Our first stop, however, wasn't very far away from the crowds. In fact, we were still right in the middle of the masses on Stationsplein when Niek told us about the almost 9000 poles and approximately 40 corpses underneath Amsterdam Central Station. The Undiscovered Amsterdam tour wasn't just about the hidden gems of the city, but also about its (slightly dark) history.
We continued our way to the 'bicycle flat' and 'bicycle boat', places where people can park their bikes. To us Dutch people, that's all very normal and unnoticeable. Until you go on a tour of your capital, when you suddenly see the place through a tourist's eyes. Suddenly my own culture became a whole lot more interesting.

We left Stationsplein behind and headed for the IJ, the river dividing Amsterdam in a northern and southern part. At the waterfront, I found the most morbid piece of street art I'd ever seen: a dead body swinging from a tree. Although still morbid, this made so much sense when Niek told us that the northern part of Amsterdam used to be a prison colony, where criminals were hung. Yup, definitely not shying away from the nasty parts of the city's history.


We walked on and left the hustle and bustle of the streets around Central Station behind. Soon we found ourselves in a part of town that I'd almost call calm (at least compared to where we'd come from). Here we talked about our national cuisine: cheese and herring. Of course we also passed a few coffee shops (I mean the weed-selling kind, not the Starbucks type); an Amsterdam tour would not be complete without them. Niek told us all about herring, why the Dutch always eat it with onions, and the confusing facts behind our coffee shop system. On a subconscious level, I knew weed isn't actually completely legal the way tourists think it is. On a more conscious level, I got a wake-up call when we discussed all the vague laws and rules that most people visiting Amsterdam rarely realize exist.

After this moment of realizing how weird weed legislation is in my country, we headed for a canal that's apparently famous because of an Ikea product (don't ask me about the details, I haven't been to Ikea in 10 years). I internally died laughing when wheelie bins we decided to move wheelie bins to the other side of the street just so we could take decent pictures. Stereotypical bloggers on a press tour, you know.

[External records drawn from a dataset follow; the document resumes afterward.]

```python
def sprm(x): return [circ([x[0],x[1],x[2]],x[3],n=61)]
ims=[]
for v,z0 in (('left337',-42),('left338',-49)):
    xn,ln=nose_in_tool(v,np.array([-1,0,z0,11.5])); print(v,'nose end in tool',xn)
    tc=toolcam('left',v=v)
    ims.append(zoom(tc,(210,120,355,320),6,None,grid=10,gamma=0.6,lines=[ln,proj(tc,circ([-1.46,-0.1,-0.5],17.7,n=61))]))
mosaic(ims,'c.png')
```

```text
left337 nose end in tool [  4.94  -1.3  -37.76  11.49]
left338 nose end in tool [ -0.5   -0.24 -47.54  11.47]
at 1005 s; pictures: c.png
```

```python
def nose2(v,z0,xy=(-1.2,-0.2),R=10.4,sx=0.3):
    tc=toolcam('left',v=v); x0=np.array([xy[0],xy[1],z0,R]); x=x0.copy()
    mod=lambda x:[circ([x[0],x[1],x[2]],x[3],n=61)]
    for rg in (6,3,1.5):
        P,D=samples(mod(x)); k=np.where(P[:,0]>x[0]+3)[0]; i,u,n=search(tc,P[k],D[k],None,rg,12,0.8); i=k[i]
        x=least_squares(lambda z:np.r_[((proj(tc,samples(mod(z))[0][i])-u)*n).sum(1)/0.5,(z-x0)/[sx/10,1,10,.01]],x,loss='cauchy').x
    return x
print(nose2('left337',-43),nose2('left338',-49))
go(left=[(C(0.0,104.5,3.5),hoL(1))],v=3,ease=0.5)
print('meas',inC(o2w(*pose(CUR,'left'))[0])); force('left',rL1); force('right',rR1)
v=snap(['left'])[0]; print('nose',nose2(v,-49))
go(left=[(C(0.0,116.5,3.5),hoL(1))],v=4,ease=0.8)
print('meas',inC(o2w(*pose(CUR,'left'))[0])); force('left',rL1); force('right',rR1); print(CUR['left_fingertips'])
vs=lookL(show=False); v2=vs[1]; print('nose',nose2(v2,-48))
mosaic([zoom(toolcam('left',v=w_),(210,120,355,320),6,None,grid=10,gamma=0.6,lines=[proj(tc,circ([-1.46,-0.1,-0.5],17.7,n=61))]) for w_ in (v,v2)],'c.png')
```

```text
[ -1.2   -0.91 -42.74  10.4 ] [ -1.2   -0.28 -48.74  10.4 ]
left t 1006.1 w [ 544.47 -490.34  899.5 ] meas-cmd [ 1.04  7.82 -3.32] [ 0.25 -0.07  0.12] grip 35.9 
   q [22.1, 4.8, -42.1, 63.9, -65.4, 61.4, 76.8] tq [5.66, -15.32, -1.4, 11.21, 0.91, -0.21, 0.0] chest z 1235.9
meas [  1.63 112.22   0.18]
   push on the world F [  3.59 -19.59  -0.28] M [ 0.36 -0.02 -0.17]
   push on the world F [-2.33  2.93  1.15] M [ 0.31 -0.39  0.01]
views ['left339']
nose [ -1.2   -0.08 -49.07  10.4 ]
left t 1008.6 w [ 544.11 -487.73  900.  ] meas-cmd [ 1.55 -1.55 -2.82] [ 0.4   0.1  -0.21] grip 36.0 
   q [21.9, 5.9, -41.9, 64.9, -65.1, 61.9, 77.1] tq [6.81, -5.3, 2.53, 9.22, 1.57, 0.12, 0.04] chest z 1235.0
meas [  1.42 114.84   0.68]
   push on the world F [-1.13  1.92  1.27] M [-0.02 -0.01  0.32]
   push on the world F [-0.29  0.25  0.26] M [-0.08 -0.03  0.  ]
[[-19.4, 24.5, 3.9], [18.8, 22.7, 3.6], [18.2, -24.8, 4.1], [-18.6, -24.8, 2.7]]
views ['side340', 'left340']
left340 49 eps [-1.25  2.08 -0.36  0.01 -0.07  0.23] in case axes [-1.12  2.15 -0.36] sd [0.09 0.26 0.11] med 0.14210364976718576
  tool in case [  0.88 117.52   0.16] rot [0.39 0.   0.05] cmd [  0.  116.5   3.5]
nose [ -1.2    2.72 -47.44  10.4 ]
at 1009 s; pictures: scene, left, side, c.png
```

Don't worry, when we were done, the wheelie bins returned to their original position right next to the red bicycle. It was in a quiet street a few meters away from our picture spot that we made our next stop. We'd arrived at the West-Indisch Huis (West India House), where the Dutch West India Company had had its headquarters. While the VOC (our version of the East India Company) focused on herbs and spices in Asia, the West India Company also had a part in the slave trade. Niek told us about this without shying away from harsh truths, and this is one of the things I appreciated most about the tour. You don't get the romanticized version of Amsterdam and its history, but neither will you get a pessimistic sob story. You'll learn about the city the way it is, the good parts and the bad, the way it once was and the way it now really is.

We were not even halfway and my opinion of Amsterdam was already changing. Sure, I still disliked the enormous masses around places like the Anne Frank House, but we avoided the crowds. Instead of going to the known tourist traps, we walked along quieter but still beautiful canals and visited a market (where I balanced on the verge of a panic attack because there were so many people there that day and no quick escape route and help). This market was the only extremely crowded place we visited, but a lot of the people there were locals who'd decided to make the best out of that sunny day. Afterwards, I got the chance to catch my breath and calm down at the Karthuizerhof, a calm oasis in the busy capital. This place used to be a refuge for widowed and unmarried women who had nowhere else to go. The courtyard was stunning and I easily could have spent all day there with a good book and some tea. Sadly, that isn't an option, as there are still people living in this monumental building.


Another short picture break later, we started the last part of our tour, which led us past the Anne Frank House, the Gay Monument and the Amsterdam Museum. We paid a visit to the latter to look at an exhibition that shows Amsterdam through the eyes of the former mayor, who was immensely popular and passed away last year. It made quite an impression on me, as you could sense how much this man had cared about his city. 

We ended our day at a restaurant on a street called Gebed Zonder End (Never-ending Prayer). This street used to be full of nunneries and monasteries, hence the funny name. I'd highly recommend going here if you're hungry after a walking tour. We went to Kapitein Zeppos, which I absolutely loved. It's the most colorful place I've been to in ages and has an almost tropical vibe.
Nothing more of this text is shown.